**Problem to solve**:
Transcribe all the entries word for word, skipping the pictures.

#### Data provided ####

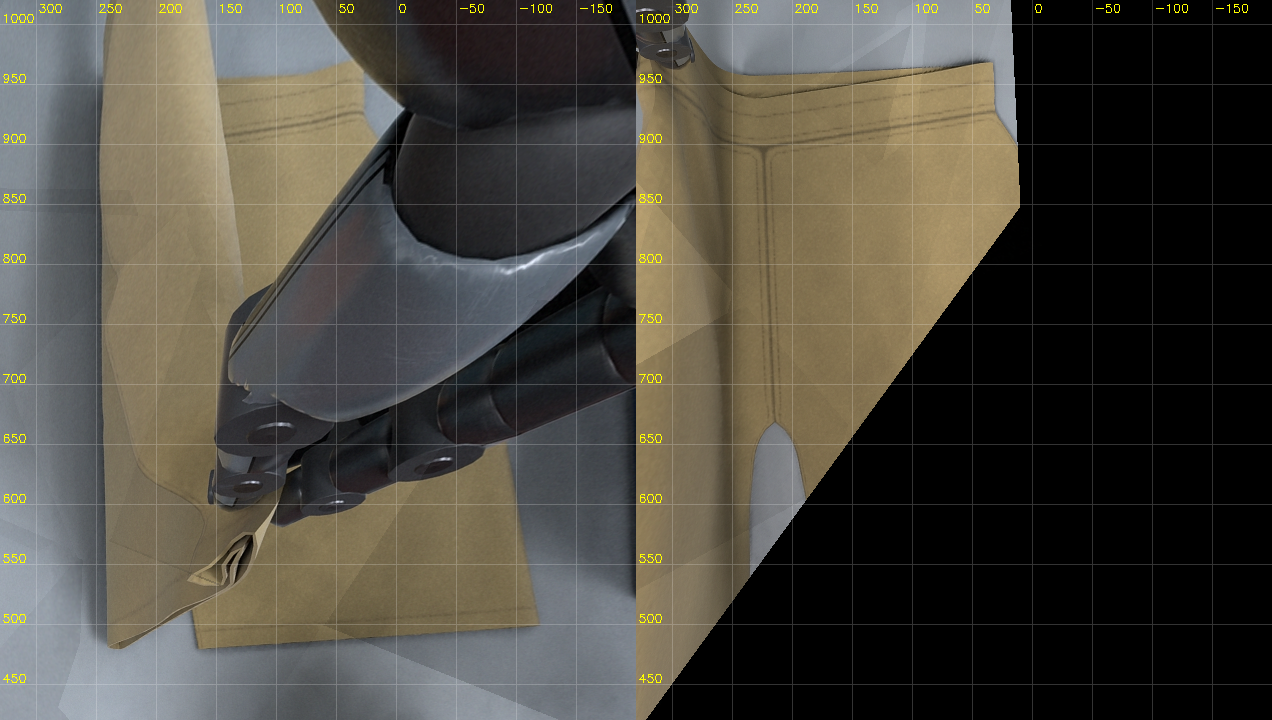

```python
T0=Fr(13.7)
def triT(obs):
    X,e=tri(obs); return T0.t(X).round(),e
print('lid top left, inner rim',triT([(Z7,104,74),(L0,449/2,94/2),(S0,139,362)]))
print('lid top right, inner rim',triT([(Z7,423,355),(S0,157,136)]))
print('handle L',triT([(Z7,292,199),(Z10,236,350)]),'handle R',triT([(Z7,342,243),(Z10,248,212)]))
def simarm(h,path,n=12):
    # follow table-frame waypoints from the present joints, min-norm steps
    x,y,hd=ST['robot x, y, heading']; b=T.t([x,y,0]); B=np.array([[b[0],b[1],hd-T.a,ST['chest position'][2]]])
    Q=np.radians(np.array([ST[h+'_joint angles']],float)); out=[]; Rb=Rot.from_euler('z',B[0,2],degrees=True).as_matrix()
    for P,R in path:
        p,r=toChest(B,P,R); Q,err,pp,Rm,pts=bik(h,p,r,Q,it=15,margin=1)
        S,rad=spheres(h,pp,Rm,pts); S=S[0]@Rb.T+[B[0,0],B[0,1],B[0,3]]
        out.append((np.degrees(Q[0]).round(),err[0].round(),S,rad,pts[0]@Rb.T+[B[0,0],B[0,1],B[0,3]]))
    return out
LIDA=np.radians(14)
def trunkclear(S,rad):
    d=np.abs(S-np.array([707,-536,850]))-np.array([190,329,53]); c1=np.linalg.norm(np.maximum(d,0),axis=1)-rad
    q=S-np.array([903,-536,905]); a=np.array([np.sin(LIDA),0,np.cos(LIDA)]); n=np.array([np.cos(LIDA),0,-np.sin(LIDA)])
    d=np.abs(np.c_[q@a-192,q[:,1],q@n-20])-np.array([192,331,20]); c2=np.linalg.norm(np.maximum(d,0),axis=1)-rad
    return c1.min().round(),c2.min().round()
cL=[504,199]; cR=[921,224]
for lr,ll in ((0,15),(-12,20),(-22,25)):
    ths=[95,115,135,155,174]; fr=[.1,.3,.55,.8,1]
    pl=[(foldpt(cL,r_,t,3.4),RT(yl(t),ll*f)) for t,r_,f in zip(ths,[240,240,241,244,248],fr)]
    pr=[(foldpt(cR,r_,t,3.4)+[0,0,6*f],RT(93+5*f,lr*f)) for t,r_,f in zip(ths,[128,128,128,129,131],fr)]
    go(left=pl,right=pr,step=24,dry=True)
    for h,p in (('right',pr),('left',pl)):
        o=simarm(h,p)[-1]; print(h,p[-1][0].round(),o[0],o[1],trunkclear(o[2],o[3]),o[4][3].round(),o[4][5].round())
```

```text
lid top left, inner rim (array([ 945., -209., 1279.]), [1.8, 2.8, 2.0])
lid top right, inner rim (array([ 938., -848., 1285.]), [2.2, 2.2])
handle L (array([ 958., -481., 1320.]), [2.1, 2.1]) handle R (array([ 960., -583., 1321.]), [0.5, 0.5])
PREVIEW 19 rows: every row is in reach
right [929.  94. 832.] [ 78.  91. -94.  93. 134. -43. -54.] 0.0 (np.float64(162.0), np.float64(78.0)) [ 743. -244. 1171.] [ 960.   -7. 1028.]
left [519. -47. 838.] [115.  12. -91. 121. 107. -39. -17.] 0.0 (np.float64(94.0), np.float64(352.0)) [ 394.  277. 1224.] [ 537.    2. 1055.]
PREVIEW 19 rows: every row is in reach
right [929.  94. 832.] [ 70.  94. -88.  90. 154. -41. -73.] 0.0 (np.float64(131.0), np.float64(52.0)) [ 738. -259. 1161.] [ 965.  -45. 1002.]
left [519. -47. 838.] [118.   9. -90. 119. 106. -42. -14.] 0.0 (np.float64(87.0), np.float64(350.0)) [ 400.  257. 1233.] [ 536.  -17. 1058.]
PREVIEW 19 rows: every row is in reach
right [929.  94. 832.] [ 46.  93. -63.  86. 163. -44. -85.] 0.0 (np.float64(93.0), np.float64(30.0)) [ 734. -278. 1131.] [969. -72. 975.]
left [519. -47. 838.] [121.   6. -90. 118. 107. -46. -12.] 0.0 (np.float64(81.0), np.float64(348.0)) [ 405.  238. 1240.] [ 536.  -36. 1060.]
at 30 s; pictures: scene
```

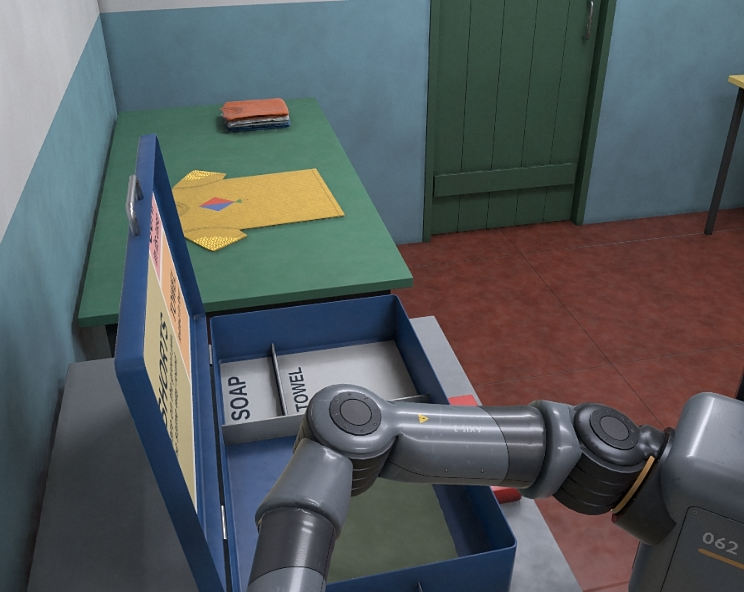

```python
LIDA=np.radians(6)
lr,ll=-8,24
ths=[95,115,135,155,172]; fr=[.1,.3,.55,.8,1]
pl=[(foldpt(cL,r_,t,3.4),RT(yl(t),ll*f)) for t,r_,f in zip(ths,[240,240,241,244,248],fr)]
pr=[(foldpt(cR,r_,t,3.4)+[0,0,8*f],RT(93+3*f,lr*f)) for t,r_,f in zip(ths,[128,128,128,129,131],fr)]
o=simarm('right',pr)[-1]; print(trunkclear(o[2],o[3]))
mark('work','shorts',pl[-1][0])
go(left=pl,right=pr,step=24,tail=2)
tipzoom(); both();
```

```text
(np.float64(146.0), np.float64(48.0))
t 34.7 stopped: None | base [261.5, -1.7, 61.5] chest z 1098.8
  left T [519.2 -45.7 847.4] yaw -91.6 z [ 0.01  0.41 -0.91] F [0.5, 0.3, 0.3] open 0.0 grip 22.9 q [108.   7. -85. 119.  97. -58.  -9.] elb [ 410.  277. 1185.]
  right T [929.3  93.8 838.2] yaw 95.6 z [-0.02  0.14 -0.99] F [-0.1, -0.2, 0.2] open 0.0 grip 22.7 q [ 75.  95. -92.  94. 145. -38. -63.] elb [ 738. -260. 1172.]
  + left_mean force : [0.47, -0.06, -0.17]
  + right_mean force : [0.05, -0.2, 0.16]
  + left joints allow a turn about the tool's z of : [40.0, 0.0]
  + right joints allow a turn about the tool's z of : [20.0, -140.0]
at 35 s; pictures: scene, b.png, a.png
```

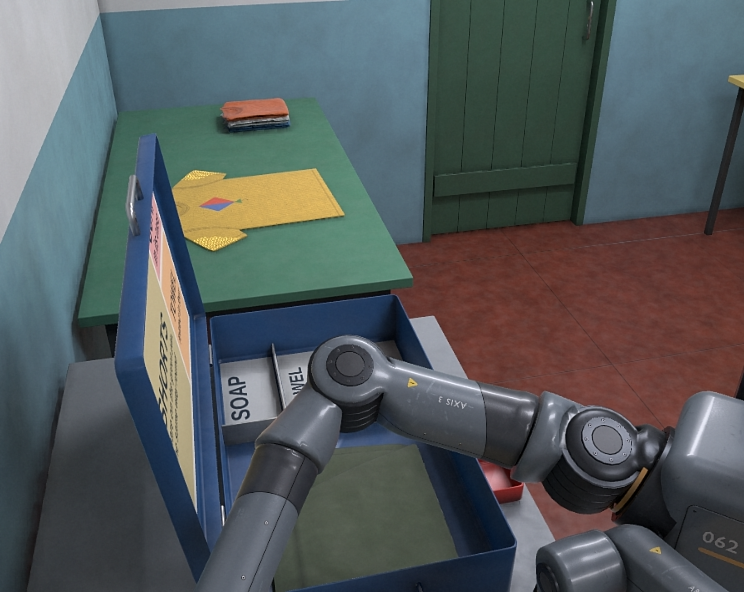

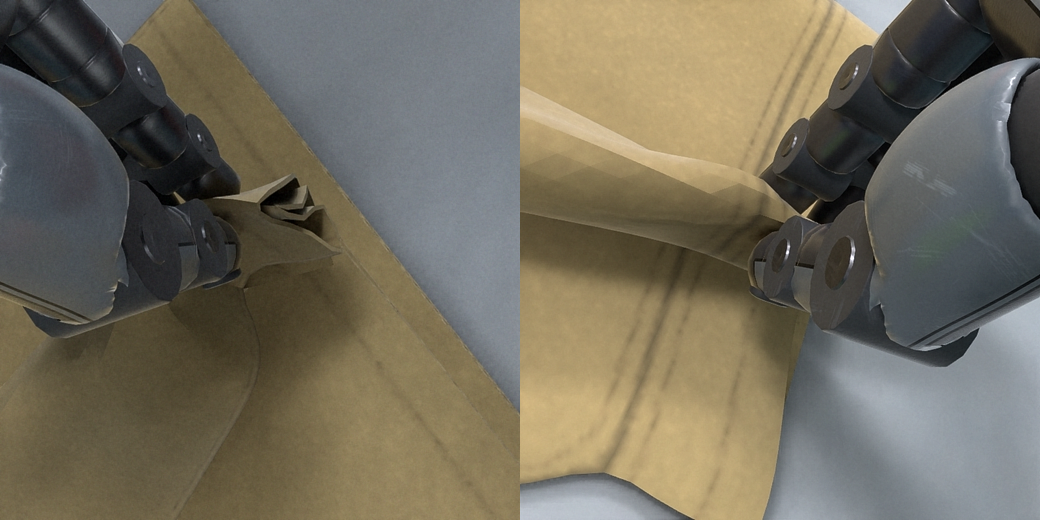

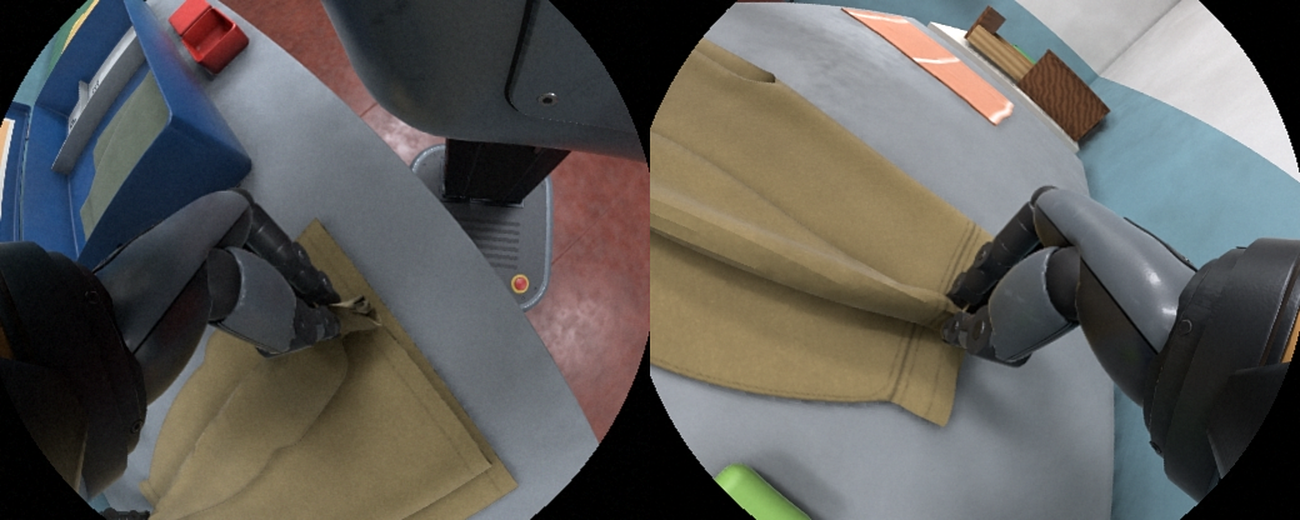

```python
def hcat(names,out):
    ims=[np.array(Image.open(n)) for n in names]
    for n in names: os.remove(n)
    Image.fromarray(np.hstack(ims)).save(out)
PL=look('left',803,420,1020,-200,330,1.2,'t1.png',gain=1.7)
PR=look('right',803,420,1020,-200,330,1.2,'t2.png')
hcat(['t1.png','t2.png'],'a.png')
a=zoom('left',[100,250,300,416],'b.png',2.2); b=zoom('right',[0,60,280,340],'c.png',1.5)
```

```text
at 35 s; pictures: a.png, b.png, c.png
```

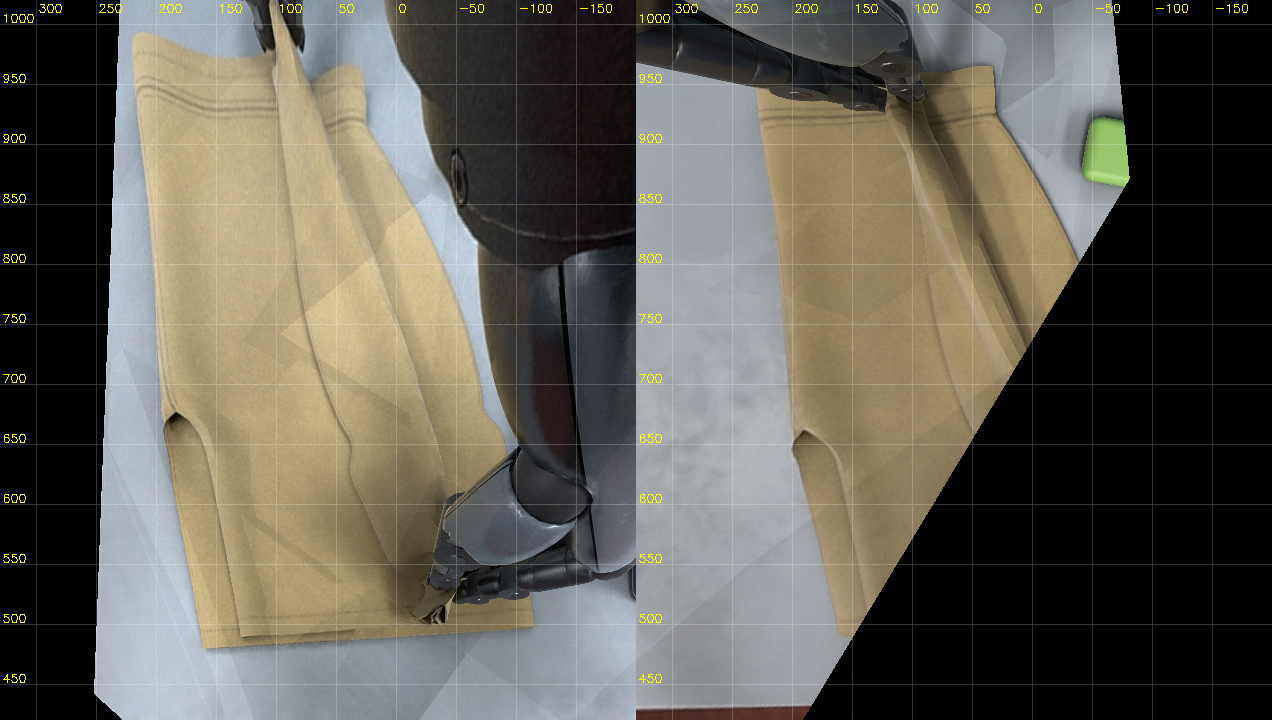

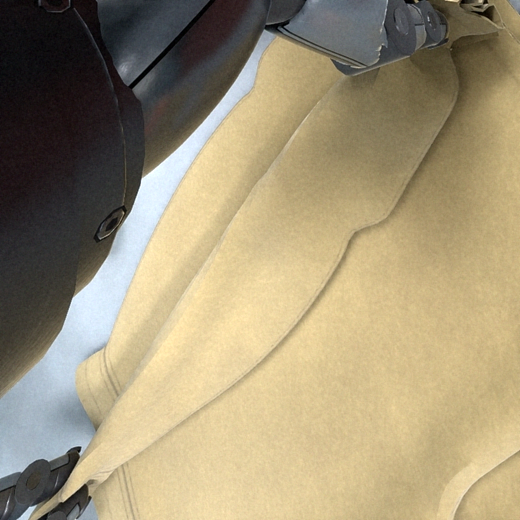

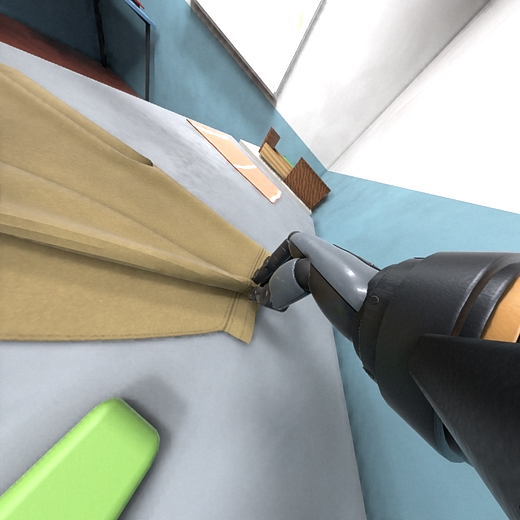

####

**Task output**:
```python
T0=Fr(13.7)
def triT(obs):
    X,e=tri(obs); return T0.t(X).round(),e
print('lid top left, inner rim',triT([(Z7,104,74),(L0,449/2,94/2),(S0,139,362)]))
print('lid top right, inner rim',triT([(Z7,423,355),(S0,157,136)]))
print('handle L',triT([(Z7,292,199),(Z10,236,350)]),'handle R',triT([(Z7,342,243),(Z10,248,212)]))
def simarm(h,path,n=12):
    # follow table-frame waypoints from the present joints, min-norm steps
    x,y,hd=ST['robot x, y, heading']; b=T.t([x,y,0]); B=np.array([[b[0],b[1],hd-T.a,ST['chest position'][2]]])
    Q=np.radians(np.array([ST[h+'_joint angles']],float)); out=[]; Rb=Rot.from_euler('z',B[0,2],degrees=True).as_matrix()
    for P,R in path:
        p,r=toChest(B,P,R); Q,err,pp,Rm,pts=bik(h,p,r,Q,it=15,margin=1)
        S,rad=spheres(h,pp,Rm,pts); S=S[0]@Rb.T+[B[0,0],B[0,1],B[0,3]]
        out.append((np.degrees(Q[0]).round(),err[0].round(),S,rad,pts[0]@Rb.T+[B[0,0],B[0,1],B[0,3]]))
    return out
LIDA=np.radians(14)
def trunkclear(S,rad):
    d=np.abs(S-np.array([707,-536,850]))-np.array([190,329,53]); c1=np.linalg.norm(np.maximum(d,0),axis=1)-rad
    q=S-np.array([903,-536,905]); a=np.array([np.sin(LIDA),0,np.cos(LIDA)]); n=np.array([np.cos(LIDA),0,-np.sin(LIDA)])
    d=np.abs(np.c_[q@a-192,q[:,1],q@n-20])-np.array([192,331,20]); c2=np.linalg.norm(np.maximum(d,0),axis=1)-rad
    return c1.min().round(),c2.min().round()
cL=[504,199]; cR=[921,224]
for lr,ll in ((0,15),(-12,20),(-22,25)):
    ths=[95,115,135,155,174]; fr=[.1,.3,.55,.8,1]
    pl=[(foldpt(cL,r_,t,3.4),RT(yl(t),ll*f)) for t,r_,f in zip(ths,[240,240,241,244,248],fr)]
    pr=[(foldpt(cR,r_,t,3.4)+[0,0,6*f],RT(93+5*f,lr*f)) for t,r_,f in zip(ths,[128,128,128,129,131],fr)]
    go(left=pl,right=pr,step=24,dry=True)
    for h,p in (('right',pr),('left',pl)):
        o=simarm(h,p)[-1]; print(h,p[-1][0].round(),o[0],o[1],trunkclear(o[2],o[3]),o[4][3].round(),o[4][5].round())
```

```text
lid top left, inner rim (array([ 945., -209., 1279.]), [1.8, 2.8, 2.0])
lid top right, inner rim (array([ 938., -848., 1285.]), [2.2, 2.2])
handle L (array([ 958., -481., 1320.]), [2.1, 2.1]) handle R (array([ 960., -583., 1321.]), [0.5, 0.5])
PREVIEW 19 rows: every row is in reach
right [929.  94. 832.] [ 78.  91. -94.  93. 134. -43. -54.] 0.0 (np.float64(162.0), np.float64(78.0)) [ 743. -244. 1171.] [ 960.   -7. 1028.]
left [519. -47. 838.] [115.  12. -91. 121. 107. -39. -17.] 0.0 (np.float64(94.0), np.float64(352.0)) [ 394.  277. 1224.] [ 537.    2. 1055.]
PREVIEW 19 rows: every row is in reach
right [929.  94. 832.] [ 70.  94. -88.  90. 154. -41. -73.] 0.0 (np.float64(131.0), np.float64(52.0)) [ 738. -259. 1161.] [ 965.  -45. 1002.]
left [519. -47. 838.] [118.   9. -90. 119. 106. -42. -14.] 0.0 (np.float64(87.0), np.float64(350.0)) [ 400.  257. 1233.] [ 536.  -17. 1058.]
PREVIEW 19 rows: every row is in reach
right [929.  94. 832.] [ 46.  93. -63.  86. 163. -44. -85.] 0.0 (np.float64(93.0), np.float64(30.0)) [ 734. -278. 1131.] [969. -72. 975.]
left [519. -47. 838.] [121.   6. -90. 118. 107. -46. -12.] 0.0 (np.float64(81.0), np.float64(348.0)) [ 405.  238. 1240.] [ 536.  -36. 1060.]
at 30 s; pictures: scene
```


```python
LIDA=np.radians(6)
lr,ll=-8,24
ths=[95,115,135,155,172]; fr=[.1,.3,.55,.8,1]
pl=[(foldpt(cL,r_,t,3.4),RT(yl(t),ll*f)) for t,r_,f in zip(ths,[240,240,241,244,248],fr)]
pr=[(foldpt(cR,r_,t,3.4)+[0,0,8*f],RT(93+3*f,lr*f)) for t,r_,f in zip(ths,[128,128,128,129,131],fr)]
o=simarm('right',pr)[-1]; print(trunkclear(o[2],o[3]))
mark('work','shorts',pl[-1][0])
go(left=pl,right=pr,step=24,tail=2)
tipzoom(); both();
```

```text
(np.float64(146.0), np.float64(48.0))
t 34.7 stopped: None | base [261.5, -1.7, 61.5] chest z 1098.8
  left T [519.2 -45.7 847.4] yaw -91.6 z [ 0.01  0.41 -0.91] F [0.5, 0.3, 0.3] open 0.0 grip 22.9 q [108.   7. -85. 119.  97. -58.  -9.] elb [ 410.  277. 1185.]
  right T [929.3  93.8 838.2] yaw 95.6 z [-0.02  0.14 -0.99] F [-0.1, -0.2, 0.2] open 0.0 grip 22.7 q [ 75.  95. -92.  94. 145. -38. -63.] elb [ 738. -260. 1172.]
  + left_mean force : [0.47, -0.06, -0.17]
  + right_mean force : [0.05, -0.2, 0.16]
  + left joints allow a turn about the tool's z of : [40.0, 0.0]
  + right joints allow a turn about the tool's z of : [20.0, -140.0]
at 35 s; pictures: scene, b.png, a.png
```




```python
def hcat(names,out):
    ims=[np.array(Image.open(n)) for n in names]
    for n in names: os.remove(n)
    Image.fromarray(np.hstack(ims)).save(out)
PL=look('left',803,420,1020,-200,330,1.2,'t1.png',gain=1.7)
PR=look('right',803,420,1020,-200,330,1.2,'t2.png')
hcat(['t1.png','t2.png'],'a.png')
a=zoom('left',[100,250,300,416],'b.png',2.2); b=zoom('right',[0,60,280,340],'c.png',1.5)
```

```text
at 35 s; pictures: a.png, b.png, c.png
```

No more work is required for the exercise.